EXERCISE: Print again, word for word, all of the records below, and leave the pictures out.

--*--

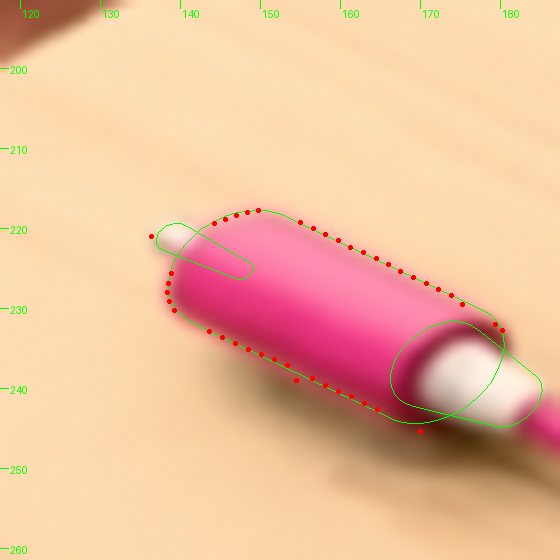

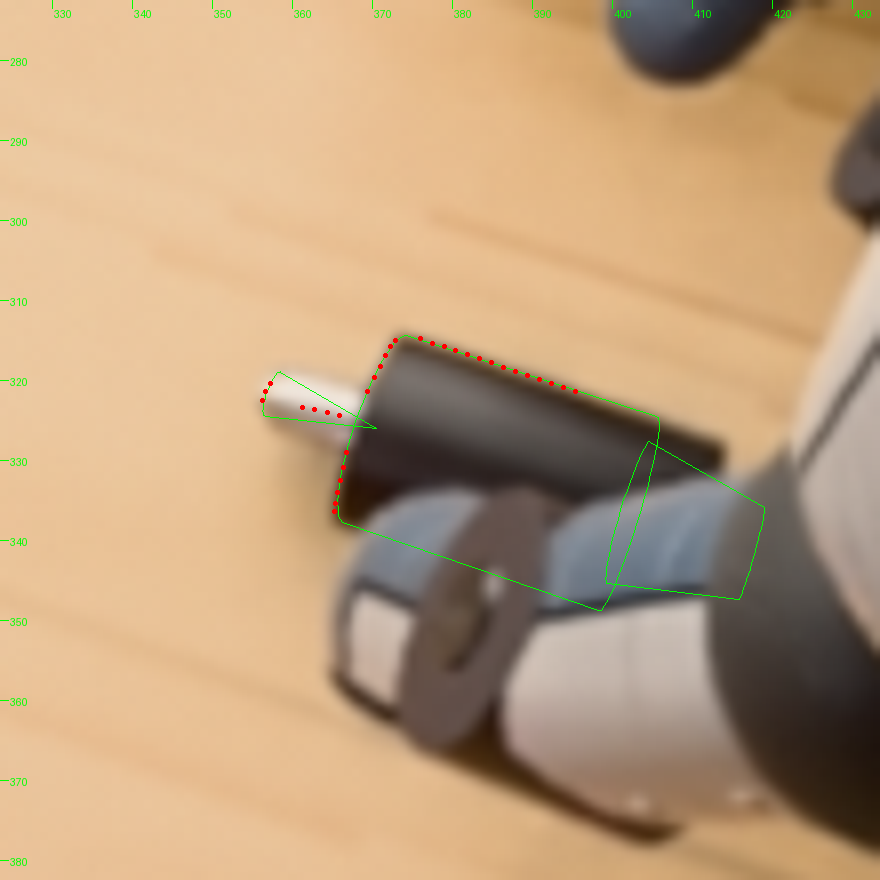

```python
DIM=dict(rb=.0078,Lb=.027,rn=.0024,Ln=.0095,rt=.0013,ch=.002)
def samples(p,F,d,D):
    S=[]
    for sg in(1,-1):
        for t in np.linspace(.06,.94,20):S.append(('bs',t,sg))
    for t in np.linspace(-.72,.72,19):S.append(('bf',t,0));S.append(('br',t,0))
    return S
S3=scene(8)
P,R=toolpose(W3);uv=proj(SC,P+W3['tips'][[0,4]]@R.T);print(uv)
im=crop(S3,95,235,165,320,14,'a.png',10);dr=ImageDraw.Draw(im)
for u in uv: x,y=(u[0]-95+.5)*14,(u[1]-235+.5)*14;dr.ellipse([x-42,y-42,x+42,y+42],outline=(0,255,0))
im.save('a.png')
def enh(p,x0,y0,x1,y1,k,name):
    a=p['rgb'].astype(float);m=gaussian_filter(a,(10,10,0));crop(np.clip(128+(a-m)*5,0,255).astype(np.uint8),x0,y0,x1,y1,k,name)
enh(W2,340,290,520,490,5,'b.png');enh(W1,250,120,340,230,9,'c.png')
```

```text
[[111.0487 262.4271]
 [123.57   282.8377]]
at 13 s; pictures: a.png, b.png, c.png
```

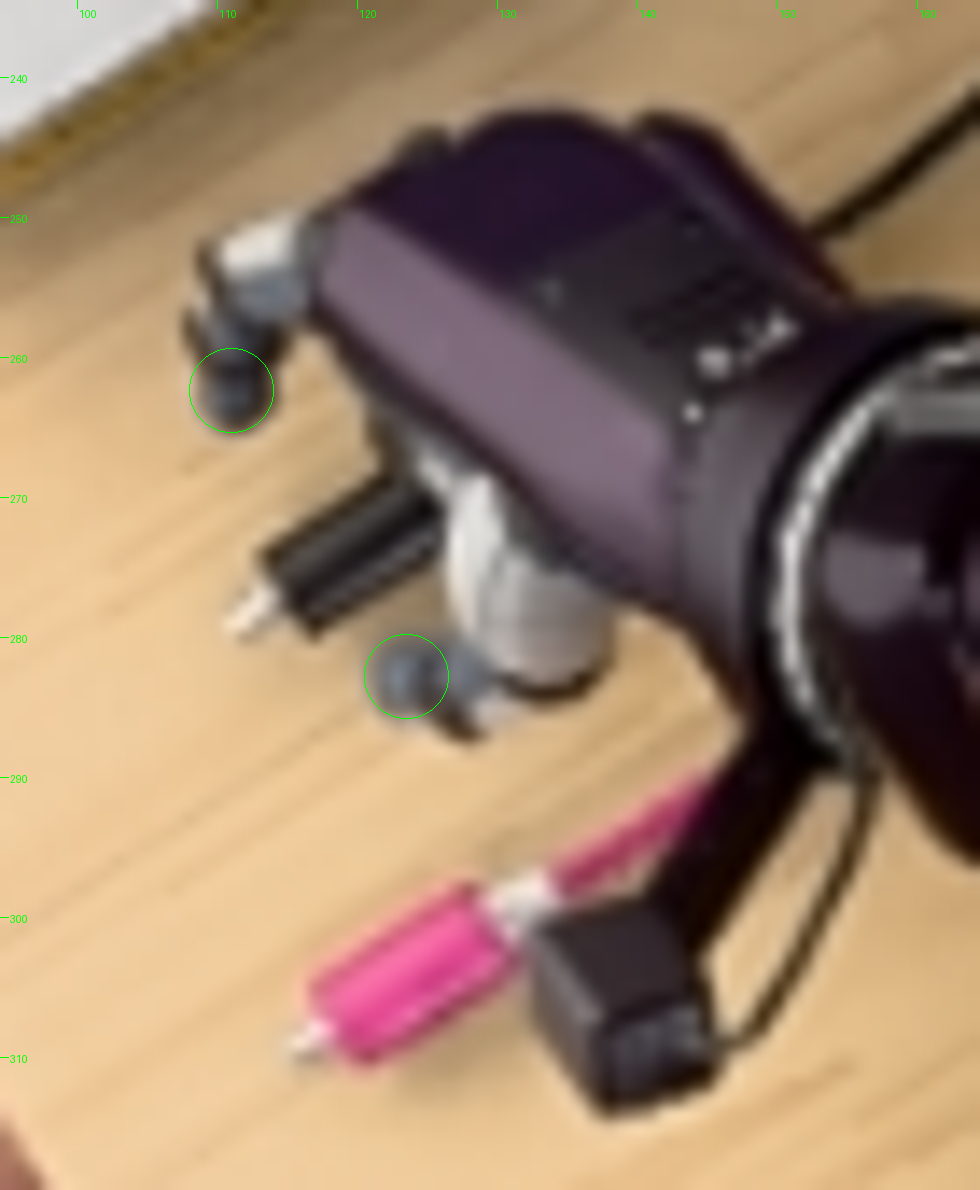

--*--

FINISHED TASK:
```python
DIM=dict(rb=.0078,Lb=.027,rn=.0024,Ln=.0095,rt=.0013,ch=.002)
def samples(p,F,d,D):
    S=[]
    for sg in(1,-1):
        for t in np.linspace(.06,.94,20):S.append(('bs',t,sg))
    for t in np.linspace(-.72,.72,19):S.append(('bf',t,0));S.append(('br',t,0))
    return S
S3=scene(8)
P,R=toolpose(W3);uv=proj(SC,P+W3['tips'][[0,4]]@R.T);print(uv)
im=crop(S3,95,235,165,320,14,'a.png',10);dr=ImageDraw.Draw(im)
for u in uv: x,y=(u[0]-95+.5)*14,(u[1]-235+.5)*14;dr.ellipse([x-42,y-42,x+42,y+42],outline=(0,255,0))
im.save('a.png')
def enh(p,x0,y0,x1,y1,k,name):
    a=p['rgb'].astype(float);m=gaussian_filter(a,(10,10,0));crop(np.clip(128+(a-m)*5,0,255).astype(np.uint8),x0,y0,x1,y1,k,name)
enh(W2,340,290,520,490,5,'b.png');enh(W1,250,120,340,230,9,'c.png')
```

```text
[[111.0487 262.4271]
 [123.57   282.8377]]
at 13 s; pictures: a.png, b.png, c.png
```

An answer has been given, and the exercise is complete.